To date, things have cruised along without heavy-handed interference, and it does make me nervous because it can be easy to get complacent when things are so calm.

Then I hear of a government doing something like Turkey has done, blocking YouTube and Twitter.

When it comes to the video platform, I actually thought they were trying to protect their population from the monsters who lurk in the comments sections, but it turns out that the ban emerged because of accusations of graft at the highest level.

This is a pity. Governments are capable of influencing each other badly. No doubt someone here in Dar is watching the situation and mulling over whether it would be possible to do something similar if, say, damning evidence about something or the other were to emerge right around election time.

Whatever is going on in Turkey and a few other places notwithstanding, the worldwide trend when it comes to online media is progressive and Tanzania does hate to be left out of the fashionable set.

In spite of this, we seem to have a problem with conservatism in two ways. First, we don’t have a lot of really well-developed content outside of formal politics. Worse, we are still averse to conflict and controversial topics in our public dialogues, which doesn’t help expand the range of content.

Online, it is a different story. The anonymity possible there makes it easier for people to express themselves; something about the egalitarianism of the online experience makes people a lot more candid, there is less inclination to be formal or to censor content.
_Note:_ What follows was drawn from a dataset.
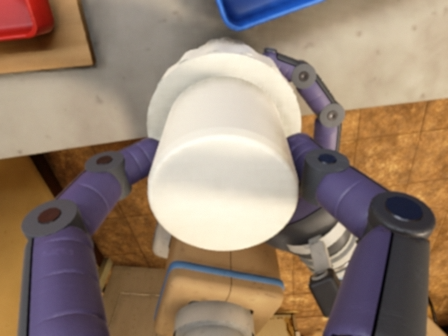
That’s where the fun stuff happens, ranging from rumours and conspiracy theories to breaking stories complete with leaked documents. Online media here at least isn’t competing with legacy media, whose relationship with the powers that be already has a routine cast to it.
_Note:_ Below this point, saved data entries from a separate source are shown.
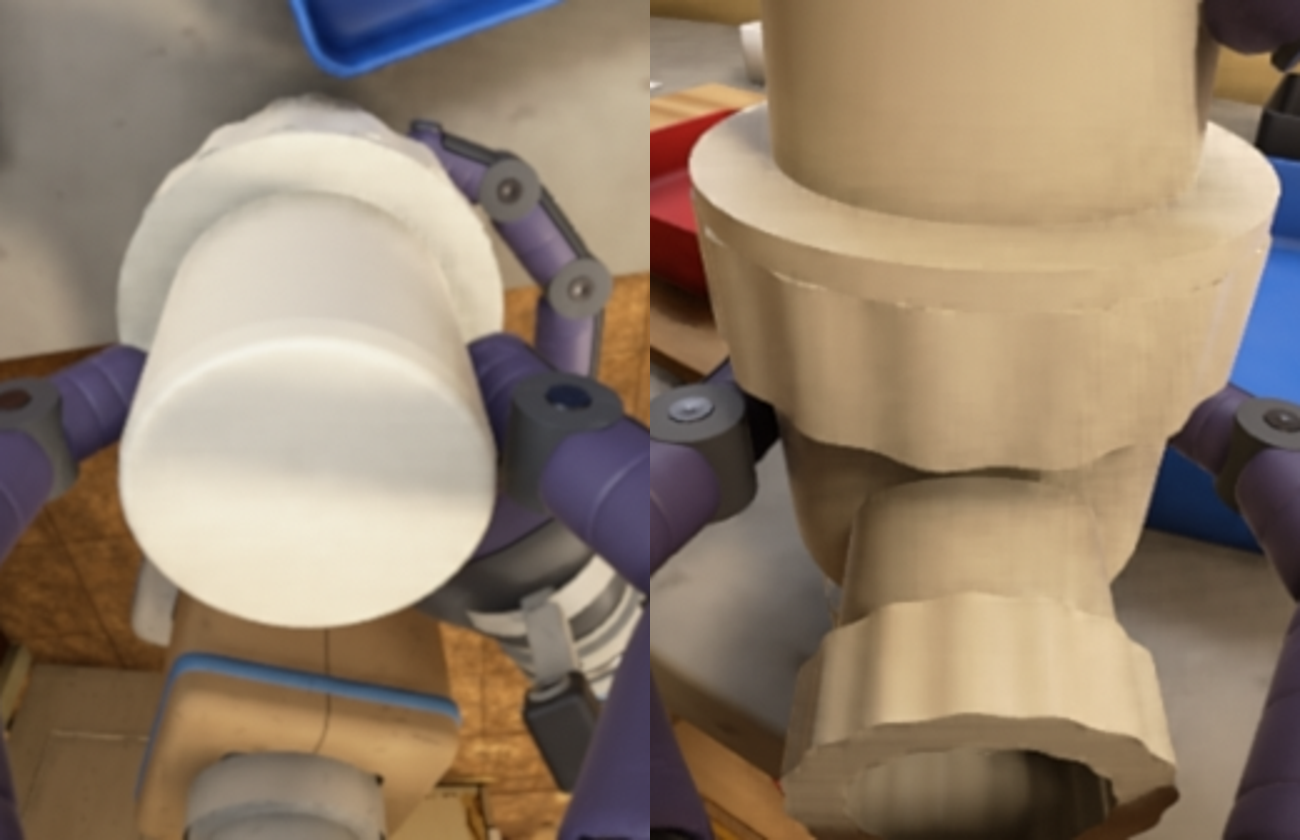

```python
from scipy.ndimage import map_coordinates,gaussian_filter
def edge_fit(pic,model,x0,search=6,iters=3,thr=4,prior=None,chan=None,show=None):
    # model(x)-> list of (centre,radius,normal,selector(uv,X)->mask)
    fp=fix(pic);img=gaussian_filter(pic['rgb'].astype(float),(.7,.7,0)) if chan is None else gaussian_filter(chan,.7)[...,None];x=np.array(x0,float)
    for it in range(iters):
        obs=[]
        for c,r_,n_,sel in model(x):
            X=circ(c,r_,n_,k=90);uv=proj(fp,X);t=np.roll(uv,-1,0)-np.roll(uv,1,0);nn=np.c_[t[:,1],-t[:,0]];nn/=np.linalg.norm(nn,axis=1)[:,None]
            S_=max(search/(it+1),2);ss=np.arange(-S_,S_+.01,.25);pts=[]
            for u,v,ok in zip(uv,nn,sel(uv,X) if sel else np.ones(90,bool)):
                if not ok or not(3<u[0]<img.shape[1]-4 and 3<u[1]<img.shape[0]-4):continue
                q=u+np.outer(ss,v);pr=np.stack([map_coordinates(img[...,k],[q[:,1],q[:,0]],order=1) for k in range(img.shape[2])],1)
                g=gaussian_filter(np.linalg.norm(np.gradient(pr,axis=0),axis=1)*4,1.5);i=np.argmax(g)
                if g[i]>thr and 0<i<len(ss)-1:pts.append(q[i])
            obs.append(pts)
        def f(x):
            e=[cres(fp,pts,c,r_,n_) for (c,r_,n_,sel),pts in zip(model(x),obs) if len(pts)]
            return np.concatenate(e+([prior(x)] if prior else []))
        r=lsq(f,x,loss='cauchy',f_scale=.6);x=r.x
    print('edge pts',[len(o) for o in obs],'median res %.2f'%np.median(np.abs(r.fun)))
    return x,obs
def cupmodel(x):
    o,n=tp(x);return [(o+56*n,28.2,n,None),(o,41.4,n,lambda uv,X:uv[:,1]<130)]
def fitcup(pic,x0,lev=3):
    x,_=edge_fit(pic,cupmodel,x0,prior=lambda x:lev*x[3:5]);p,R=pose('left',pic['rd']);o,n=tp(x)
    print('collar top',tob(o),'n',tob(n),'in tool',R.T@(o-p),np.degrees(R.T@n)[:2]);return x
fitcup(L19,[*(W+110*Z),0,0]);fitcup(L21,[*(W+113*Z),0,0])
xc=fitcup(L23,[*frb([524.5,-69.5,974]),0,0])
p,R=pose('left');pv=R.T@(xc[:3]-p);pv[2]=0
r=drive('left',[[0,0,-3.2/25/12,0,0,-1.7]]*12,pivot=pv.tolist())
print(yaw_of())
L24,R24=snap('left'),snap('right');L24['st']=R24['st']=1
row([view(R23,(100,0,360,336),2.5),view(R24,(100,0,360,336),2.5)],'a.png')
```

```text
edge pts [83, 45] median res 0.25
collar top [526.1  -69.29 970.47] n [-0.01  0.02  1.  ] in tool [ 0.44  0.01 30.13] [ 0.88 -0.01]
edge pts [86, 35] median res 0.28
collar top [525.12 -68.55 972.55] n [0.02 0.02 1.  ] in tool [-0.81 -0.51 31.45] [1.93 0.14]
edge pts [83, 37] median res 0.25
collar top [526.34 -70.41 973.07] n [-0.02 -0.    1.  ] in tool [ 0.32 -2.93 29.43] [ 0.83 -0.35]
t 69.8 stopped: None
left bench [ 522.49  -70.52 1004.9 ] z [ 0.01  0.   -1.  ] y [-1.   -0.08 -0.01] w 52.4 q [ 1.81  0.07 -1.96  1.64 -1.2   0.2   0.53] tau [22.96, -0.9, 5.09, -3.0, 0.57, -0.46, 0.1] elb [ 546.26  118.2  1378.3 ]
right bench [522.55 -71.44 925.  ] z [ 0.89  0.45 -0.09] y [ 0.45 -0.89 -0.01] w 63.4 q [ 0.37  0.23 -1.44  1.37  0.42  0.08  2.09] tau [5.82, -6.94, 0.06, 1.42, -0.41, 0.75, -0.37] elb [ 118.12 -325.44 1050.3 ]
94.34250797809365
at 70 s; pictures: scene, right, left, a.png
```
And it has been a while, I suspect, since traditional media helped people organise against power in a progressive way.

The movements of the 21st Century may not be all that robust, Tahrir Square and the Occupy movements having shown themselves vulnerable in the face of state violence, but they are very well documented and easily organised with not much more than a smartphone and some free social media sites. It is a brave new world.

This is how the Media Bill slipped out of my mind until this past week. As it is, the Bill has a habit of showing up at unexpected times, part of the strategy of the establishment. It is a good one: Every two years or so, slip the Media Bill into parliament and hope it’ll pass quickly without anyone noticing.

When that doesn’t work because the media has eyes in the back of its head, let things calm down until everyone is distracted by the latest scandal. Dissect the Media Bill and distribute parts of it here and there in other legislation and hope the media doesn’t notice.

The media notices. Retreat again into ominous silence while the draft for a new Constitution struggles mightily to come to fruition. Trouble is, we’ll need an enabling environment even if the draft constitution doesn’t survive this Assembly.

I am just thankful that the Turkish experience around their elections reminded me that the times to be most vigilant of a Media Bill are coming upon us fast, especially because the establishment has been so very suspiciously quiet of late.